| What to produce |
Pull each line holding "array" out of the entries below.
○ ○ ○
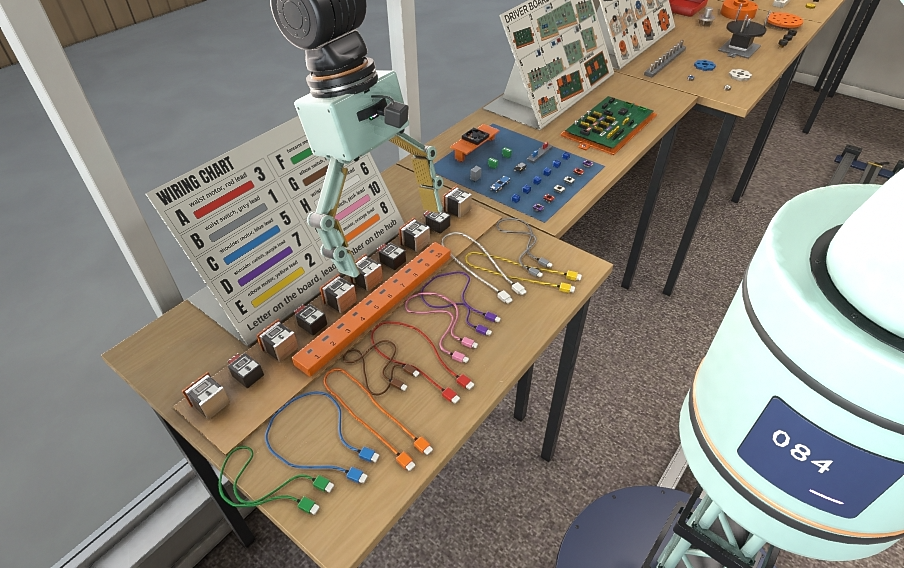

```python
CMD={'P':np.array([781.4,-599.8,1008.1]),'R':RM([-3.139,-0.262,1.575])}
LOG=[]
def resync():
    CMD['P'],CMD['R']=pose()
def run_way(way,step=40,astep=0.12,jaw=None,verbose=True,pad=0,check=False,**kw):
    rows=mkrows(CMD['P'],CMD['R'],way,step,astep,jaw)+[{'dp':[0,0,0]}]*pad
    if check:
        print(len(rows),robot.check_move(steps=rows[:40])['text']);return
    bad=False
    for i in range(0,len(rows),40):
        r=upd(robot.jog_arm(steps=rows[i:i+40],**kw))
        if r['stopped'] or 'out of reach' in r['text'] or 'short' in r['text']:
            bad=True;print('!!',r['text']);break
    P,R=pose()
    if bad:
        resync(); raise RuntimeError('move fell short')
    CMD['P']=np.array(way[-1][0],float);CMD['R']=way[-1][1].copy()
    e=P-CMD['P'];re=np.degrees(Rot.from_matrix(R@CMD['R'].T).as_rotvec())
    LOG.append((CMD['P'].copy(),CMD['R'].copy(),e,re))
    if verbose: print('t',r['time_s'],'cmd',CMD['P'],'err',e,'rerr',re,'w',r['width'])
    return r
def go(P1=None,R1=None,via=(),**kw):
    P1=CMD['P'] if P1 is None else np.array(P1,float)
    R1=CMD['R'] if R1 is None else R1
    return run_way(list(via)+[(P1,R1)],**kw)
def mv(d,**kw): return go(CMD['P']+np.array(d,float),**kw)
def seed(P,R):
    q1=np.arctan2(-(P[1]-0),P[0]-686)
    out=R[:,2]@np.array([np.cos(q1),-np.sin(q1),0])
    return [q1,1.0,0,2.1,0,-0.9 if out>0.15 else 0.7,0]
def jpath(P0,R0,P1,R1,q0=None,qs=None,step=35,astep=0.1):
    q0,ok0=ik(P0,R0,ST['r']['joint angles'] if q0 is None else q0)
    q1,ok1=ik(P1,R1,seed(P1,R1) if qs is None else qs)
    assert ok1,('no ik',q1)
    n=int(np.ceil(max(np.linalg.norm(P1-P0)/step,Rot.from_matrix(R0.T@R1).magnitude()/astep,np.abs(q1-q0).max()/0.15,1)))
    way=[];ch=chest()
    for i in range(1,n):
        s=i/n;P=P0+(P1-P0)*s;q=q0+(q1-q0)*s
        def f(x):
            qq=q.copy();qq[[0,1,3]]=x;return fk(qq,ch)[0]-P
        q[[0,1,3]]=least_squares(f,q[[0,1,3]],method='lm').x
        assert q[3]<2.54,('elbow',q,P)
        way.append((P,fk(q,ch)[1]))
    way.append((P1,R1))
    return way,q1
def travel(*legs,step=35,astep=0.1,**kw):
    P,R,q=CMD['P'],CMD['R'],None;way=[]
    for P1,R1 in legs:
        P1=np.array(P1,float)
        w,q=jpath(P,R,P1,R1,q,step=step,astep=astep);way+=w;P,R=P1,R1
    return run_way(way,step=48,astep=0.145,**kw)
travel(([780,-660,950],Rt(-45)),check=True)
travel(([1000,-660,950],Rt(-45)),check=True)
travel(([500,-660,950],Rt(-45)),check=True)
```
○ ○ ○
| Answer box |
CMD={'P':np.array([781.4,-599.8,1008.1]),'R':RM([-3.139,-0.262,1.575])}
    CMD['P']=np.array(way[-1][0],float);CMD['R']=way[-1][1].copy()
    P1=CMD['P'] if P1 is None else np.array(P1,float)
def mv(d,**kw): return go(CMD['P']+np.array(d,float),**kw)
    out=R[:,2]@np.array([np.cos(q1),-np.sin(q1),0])
        P1=np.array(P1,float)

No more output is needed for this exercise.